Project Summary/Abstract
 Resistance to chemotherapy and molecularly targeted therapies is a major problem facing
current cancer research. The development of drug resistance could lead to chemotherapy failure and
tumor relapse, resulting in reduced survival rates. In addition, despite the unprecedented success
achieved in cancer immunotherapy over the past decades, the cancer-cell-intrinsic mechanisms of
resistance result in low response rates of patients which remains a major challenge. Therefore, it is
urgently necessary to develop novel therapy to address these problems. Recently, our laboratory,
headed by my sponsor Dr. Bing Xu, developed anticancer nanomedicine based on enzyme-instructed
self-assembly (EISA). The EISA is capable of selective inhibition of tumor without harming normal
tissues due to its precise spatiotemporal control. Additionally, by targeting multiple targets, EISA hardly
induces acquired drug resistance. Most importantly, combination therapy holds great promise for tumor
prevention and treatment. The overall goal of this project is to overcome cancer drug resistance
through the application of nanotechnology and combination with anticancer immunotherapy. To achieve
this goal, we proposed two following specific aims:
 1) During the F99 phase, I propose to develop anticancer nanomedicines based on EISA to
target loss-of-function (downregulation) and endoplasmic reticulum (ER) in cancer cells for minimizing
the drug resistance and side effect. We designed a two enzyme controlled assembly system to target
the downregulation via the combination of enzyme-instructed assembly and disassembly and tested its
anticancer efficacy and selectivity. We will also study the EISA in targeting ER for cancer inhibition. The
ER targeting ability and dynamic distribution of the designed molecules will be tested.

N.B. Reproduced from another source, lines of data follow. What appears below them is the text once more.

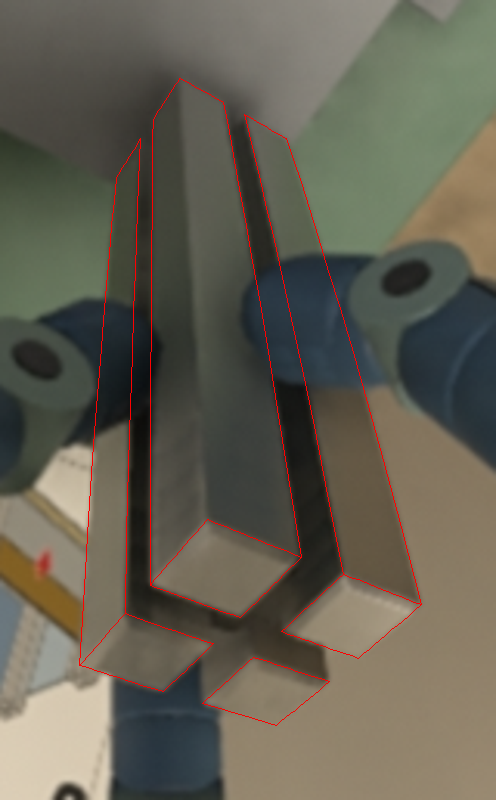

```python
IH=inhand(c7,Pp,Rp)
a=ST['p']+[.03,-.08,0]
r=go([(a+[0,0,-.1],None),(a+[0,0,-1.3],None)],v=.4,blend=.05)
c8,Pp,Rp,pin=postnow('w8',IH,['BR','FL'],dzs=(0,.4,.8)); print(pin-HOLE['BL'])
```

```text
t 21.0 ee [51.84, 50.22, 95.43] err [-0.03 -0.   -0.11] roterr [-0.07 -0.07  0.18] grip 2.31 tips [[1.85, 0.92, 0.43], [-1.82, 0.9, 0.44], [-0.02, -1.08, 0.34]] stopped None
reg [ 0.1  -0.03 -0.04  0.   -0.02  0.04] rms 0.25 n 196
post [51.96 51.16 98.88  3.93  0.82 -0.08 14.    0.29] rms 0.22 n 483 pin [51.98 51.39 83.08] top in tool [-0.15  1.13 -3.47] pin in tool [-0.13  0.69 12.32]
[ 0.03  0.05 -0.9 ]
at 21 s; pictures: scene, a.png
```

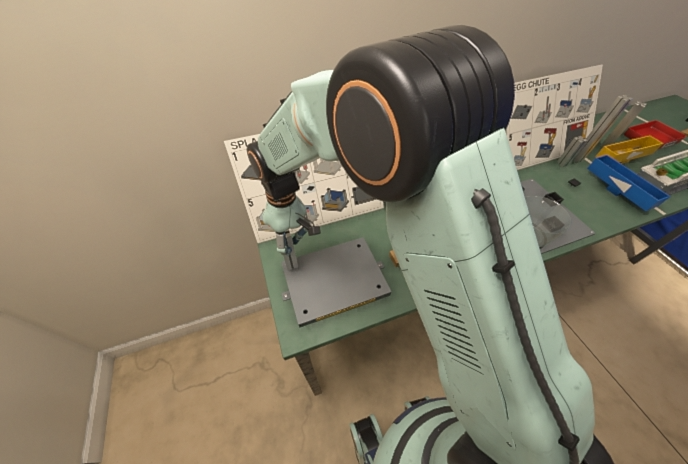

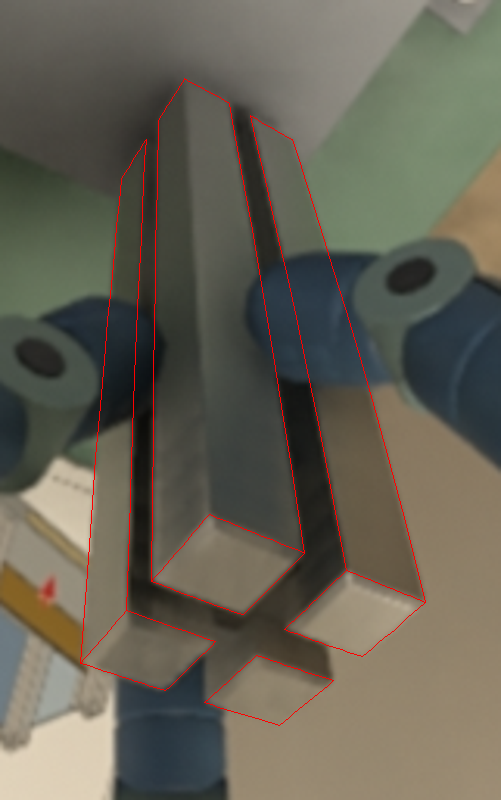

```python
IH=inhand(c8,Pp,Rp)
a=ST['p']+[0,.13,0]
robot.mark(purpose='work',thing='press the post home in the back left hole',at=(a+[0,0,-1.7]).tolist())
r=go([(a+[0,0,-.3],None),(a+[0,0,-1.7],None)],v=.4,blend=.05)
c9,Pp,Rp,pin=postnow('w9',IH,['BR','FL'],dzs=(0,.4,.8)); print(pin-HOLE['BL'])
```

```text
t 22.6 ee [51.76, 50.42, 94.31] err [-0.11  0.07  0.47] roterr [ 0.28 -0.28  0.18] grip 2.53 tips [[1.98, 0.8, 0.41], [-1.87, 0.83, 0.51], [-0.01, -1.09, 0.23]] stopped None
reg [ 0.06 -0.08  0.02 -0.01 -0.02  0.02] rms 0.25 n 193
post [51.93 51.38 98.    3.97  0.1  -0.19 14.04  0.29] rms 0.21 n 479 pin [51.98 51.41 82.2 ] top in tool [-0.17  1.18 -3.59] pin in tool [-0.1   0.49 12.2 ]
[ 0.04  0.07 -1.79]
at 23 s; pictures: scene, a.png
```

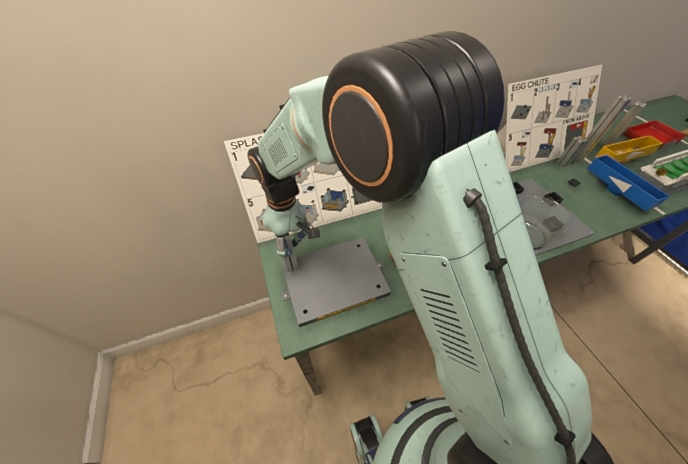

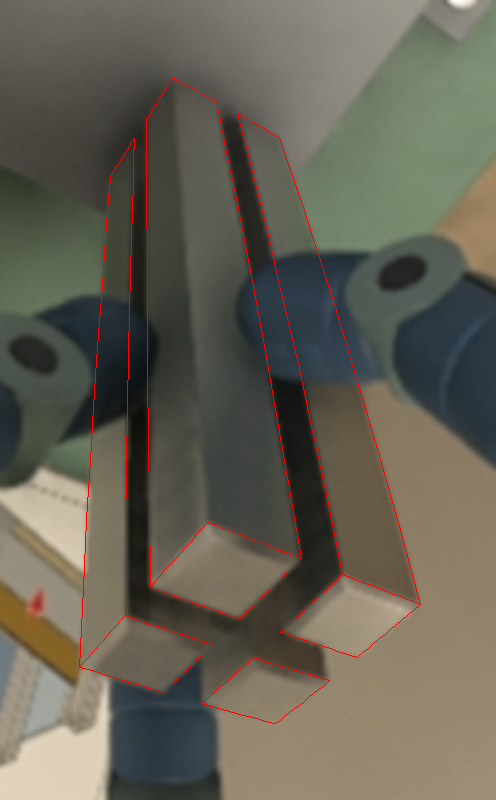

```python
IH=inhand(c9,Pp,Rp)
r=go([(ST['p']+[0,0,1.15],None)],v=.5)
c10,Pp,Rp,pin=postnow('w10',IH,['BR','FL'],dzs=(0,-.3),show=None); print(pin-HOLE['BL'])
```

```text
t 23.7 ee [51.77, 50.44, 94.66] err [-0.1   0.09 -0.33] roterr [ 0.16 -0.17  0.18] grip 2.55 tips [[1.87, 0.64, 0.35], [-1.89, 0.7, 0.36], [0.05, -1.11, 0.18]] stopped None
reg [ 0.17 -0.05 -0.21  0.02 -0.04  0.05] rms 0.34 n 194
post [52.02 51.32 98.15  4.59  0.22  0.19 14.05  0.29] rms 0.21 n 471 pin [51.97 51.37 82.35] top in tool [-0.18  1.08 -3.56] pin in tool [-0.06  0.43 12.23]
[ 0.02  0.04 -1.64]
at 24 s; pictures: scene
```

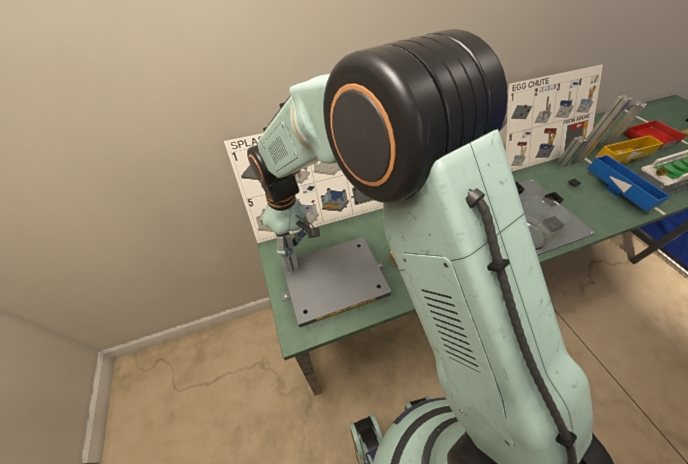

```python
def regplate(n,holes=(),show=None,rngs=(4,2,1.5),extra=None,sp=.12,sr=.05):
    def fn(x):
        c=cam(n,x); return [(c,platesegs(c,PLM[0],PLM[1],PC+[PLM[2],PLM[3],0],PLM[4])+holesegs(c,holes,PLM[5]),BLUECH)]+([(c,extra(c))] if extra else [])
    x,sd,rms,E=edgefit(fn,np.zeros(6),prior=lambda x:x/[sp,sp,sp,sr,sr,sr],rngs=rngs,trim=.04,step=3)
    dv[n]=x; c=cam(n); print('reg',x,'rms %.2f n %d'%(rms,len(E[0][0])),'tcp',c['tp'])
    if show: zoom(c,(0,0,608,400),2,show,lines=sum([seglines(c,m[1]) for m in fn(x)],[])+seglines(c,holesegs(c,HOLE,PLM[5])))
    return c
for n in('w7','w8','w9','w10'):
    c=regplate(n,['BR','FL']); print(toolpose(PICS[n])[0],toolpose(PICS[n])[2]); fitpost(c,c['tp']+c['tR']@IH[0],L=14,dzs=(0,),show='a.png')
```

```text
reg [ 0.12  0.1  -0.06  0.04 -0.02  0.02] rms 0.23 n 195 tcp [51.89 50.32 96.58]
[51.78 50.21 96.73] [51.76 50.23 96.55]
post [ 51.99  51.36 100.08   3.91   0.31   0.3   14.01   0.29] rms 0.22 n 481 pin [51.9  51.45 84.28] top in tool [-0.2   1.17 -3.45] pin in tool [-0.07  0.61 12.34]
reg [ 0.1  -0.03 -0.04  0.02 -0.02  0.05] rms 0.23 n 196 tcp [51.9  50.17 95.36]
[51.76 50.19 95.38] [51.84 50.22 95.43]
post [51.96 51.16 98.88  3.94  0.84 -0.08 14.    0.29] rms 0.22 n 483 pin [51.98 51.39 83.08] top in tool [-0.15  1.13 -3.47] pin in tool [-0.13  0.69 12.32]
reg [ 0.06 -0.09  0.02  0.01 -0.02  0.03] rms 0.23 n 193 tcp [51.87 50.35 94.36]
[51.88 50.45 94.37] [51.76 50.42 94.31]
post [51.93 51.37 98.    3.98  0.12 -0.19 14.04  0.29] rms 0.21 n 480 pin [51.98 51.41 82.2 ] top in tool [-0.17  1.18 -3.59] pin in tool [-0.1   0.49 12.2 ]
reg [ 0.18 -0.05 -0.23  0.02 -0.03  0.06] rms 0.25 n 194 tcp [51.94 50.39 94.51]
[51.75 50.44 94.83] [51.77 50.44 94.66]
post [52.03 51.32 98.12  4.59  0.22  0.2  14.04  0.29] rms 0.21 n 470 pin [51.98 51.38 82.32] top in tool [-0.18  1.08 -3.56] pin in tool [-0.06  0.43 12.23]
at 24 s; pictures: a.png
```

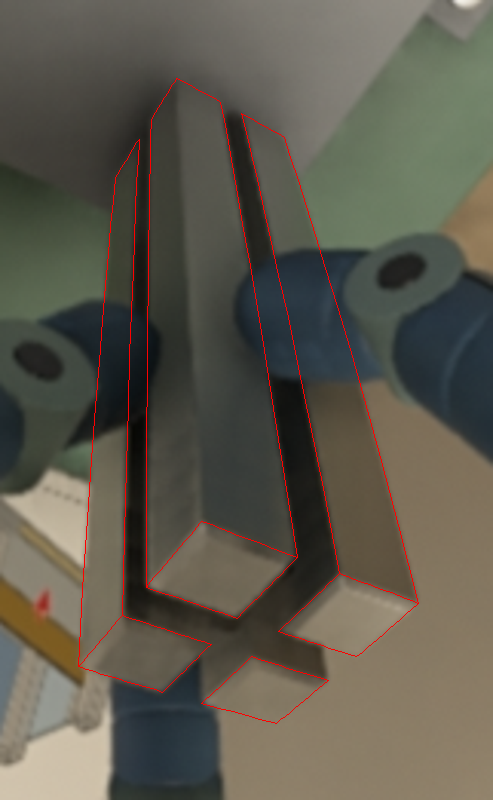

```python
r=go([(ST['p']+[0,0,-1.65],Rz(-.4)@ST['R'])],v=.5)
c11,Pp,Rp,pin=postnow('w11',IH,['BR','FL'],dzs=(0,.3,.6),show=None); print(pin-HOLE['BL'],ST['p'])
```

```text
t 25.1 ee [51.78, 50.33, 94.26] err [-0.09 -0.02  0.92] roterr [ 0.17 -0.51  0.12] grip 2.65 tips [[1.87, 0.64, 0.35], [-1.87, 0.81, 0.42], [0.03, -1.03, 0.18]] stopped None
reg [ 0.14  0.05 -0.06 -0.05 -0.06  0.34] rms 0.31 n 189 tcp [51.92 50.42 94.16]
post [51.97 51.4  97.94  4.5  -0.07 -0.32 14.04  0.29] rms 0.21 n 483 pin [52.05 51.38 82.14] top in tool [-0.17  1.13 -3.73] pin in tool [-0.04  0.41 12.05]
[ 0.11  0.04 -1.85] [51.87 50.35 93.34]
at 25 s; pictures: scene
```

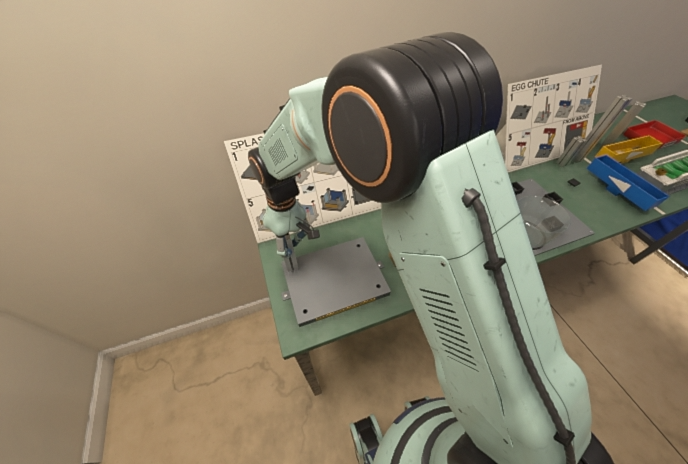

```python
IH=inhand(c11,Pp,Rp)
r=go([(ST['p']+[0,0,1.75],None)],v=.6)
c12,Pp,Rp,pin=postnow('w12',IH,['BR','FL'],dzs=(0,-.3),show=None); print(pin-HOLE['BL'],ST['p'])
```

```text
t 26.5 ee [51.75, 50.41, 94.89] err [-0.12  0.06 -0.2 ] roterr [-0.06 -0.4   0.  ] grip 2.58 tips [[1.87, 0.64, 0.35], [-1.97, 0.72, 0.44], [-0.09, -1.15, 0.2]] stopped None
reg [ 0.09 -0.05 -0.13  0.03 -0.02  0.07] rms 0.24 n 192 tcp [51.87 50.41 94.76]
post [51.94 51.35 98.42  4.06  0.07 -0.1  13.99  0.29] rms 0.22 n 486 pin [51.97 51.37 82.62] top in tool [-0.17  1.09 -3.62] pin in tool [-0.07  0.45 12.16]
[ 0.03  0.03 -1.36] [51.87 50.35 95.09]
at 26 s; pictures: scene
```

Moreover, we
will elucidate the mechanisms of cancer cell death induced by ER targeting.
 2) For the K00, the direction of my postdoctoral research will focus on improving the anti-tumor
response of immunotherapy through the combination with EISA based nanomedicines. The proposed
postdoctoral training will provide me with new insight and techniques in cancer immunology.

## Key facts

- **NIH application ID:** 10073633
- **Project number:** 4K00CA234746-03
- **Recipient organization:** HARVARD UNIVERSITY
- **Principal Investigator:** Zhaoqianqi Feng
- **Activity code:** K00 (R01, R21, SBIR, etc.)
- **Funding institute:** NIH
- **Fiscal year:** 2020
- **Award amount:** $85,666
- **Award type:** 4N
- **Project period:** 2020-01-01 → 2023-12-31

## Primary source

NIH RePORTER: https://reporter.nih.gov/project-details/10073633

## Citation

> US National Institutes of Health, RePORTER application 10073633, Overcoming Tumor Resistance with Enzyme-Instructed Nanoscale Assemblies and Immunotherapies (4K00CA234746-03). Retrieved via AI Analytics 2026-05-21 from https://api.ai-analytics.org/grant/nih/10073633. Licensed CC0.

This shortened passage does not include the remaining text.